I'm hopeful, but not optimistic
Here's my August column for the award-winning @HollandSentinel...
The mother of a dear friend lives in an assisted living facility in Florida. My friend hasn’t seen her mom since the outbreak of the coronavirus in late February, but each month the staff organizes a parade in front of the facility, so that children and grandchildren can drive by in their cars and wave and honk horns.
Sounds horrible (almost as horrible as living in a “facility”), but the photos my friend sent were touching. The older adults were in lawn chairs, close to the street, and many of them had tears in their eyes, grateful to see and hear loved ones without needing an online platform such as FaceTime or Zoom.
My own mother celebrated her 94th birthday in May. The facility where she lives in Grand Rapids did not organize a parade, but I drove over and serenaded her with a heartfelt rendition of “Happy Birthday” from ground level. My voice didn’t carry as far as I thought it would, so my mother stood on her third-floor balcony and listened to me sing on her phone, as I sang into mine. She said my singing was “beautiful,” and maybe it is to my mother.
Being isolated for so many months can’t be good for older adults, but I read recently that older adults are better equipped for isolation than the rest of us because they spent a great deal of time alone before the pandemic. I haven’t asked my mother about this theory, because I try to stay positive in our phone conversations, but I suspect that she would agree. She survived the Great Depression, World War II, and my adolescence, so the last few months must seem easy by comparison.
To be honest, I’m not doing quite as well as she is. No need to send cards or flowers to cheer me up, but I was ready to get on with my life a few months ago. I was ready to go back to the gym and to favorite restaurants. I had a good summer planned too, with road trips to Stratford, Ontario, Gambier, Ohio, and the Leelanau Peninsula. All of that came to an end in late May, as it became clear that the virus wasn’t cooperating, that all of our sheltering in place seems to have been squandered with the rush to open up the economy.
I’m irritated by people who put their personal freedom ahead of the welfare of all, but my irritation hasn’t diminished my hopefulness. I’m hopeful by nature. Not optimistic, but hopeful. There’s a difference.
You may have heard of the Stockdale Paradox, which was named after the naval officer James Stockdale who was a prisoner of war in North Vietnam. According to the Stockdale Paradox (you can read more about it in Jim Collins’ bestselling book Good to Great), optimists are frequently disappointed. In fact, in a prisoner of war situation, optimists are often the first to have their spirits crushed. The rumor of a release date sends spirits soaring, but when the date comes and goes, optimists often feel the disappointment more acutely than anyone else. (I assume that pessimists were not great company in these situations and that they were no better equipped to survive.)
But those who lived with hope, those who stubbornly believed, in the face of all evidence to the contrary, that they would survive—they were the ones who took disappointment in stride. They were the ones who were still around when the day of freedom finally arrived. They were the ones like James Stockdale who went on to become president of The Citadel and a vice presidential candidate (on Ross Perot’s 1992 ticket).

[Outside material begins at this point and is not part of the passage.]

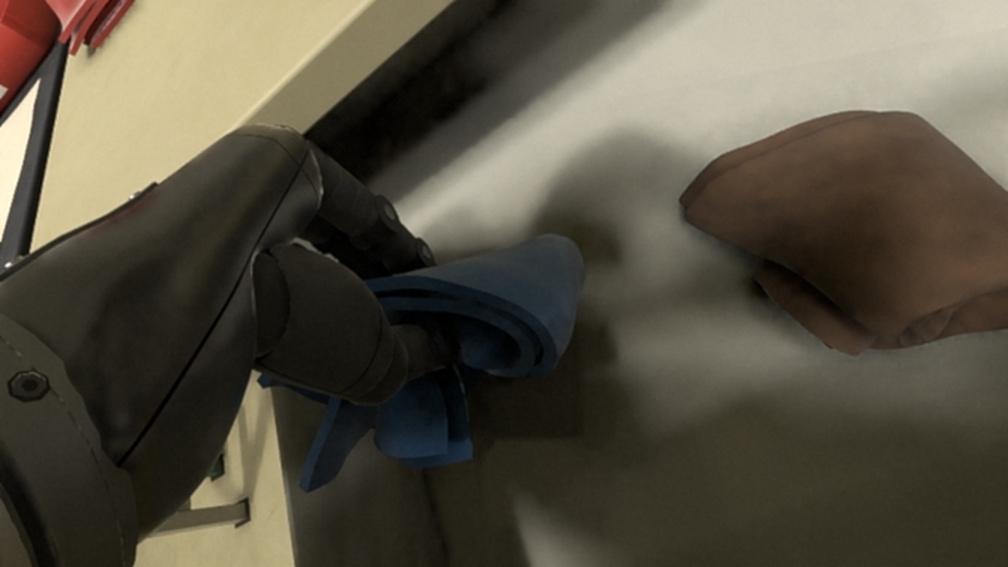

Hope requires far more courage than optimism. Optimism, to my mind, always has a shallow feel to it, like a sunny disposition—chipper, light-hearted, buoyant, all good things in themselves, but not sustainable in the face of hard times, like our current political situation, for example.
Hope is different. Hope has depth and substance. As a believer, I can be a hopeful person, without always being optimistic. I trust that the arc of history bends toward justice. I trust that the “Beloved Community,” a term popularized by the Rev. Dr. Martin Luther King, Jr., a society based on justice, equal opportunity, and love of one’s fellow human beings, will one day become a reality. I trust that the peaceable kingdom described by the Old Testament prophet Isaiah, where “the wolf shall live with the lamb, the leopard shall lie down with the kid, the calf and the fatling together,” will turn out to be more than lovely poetry.
I believe these things, just as I believe that there will one day be life after Covid-19. It’s just that I can’t see it right now.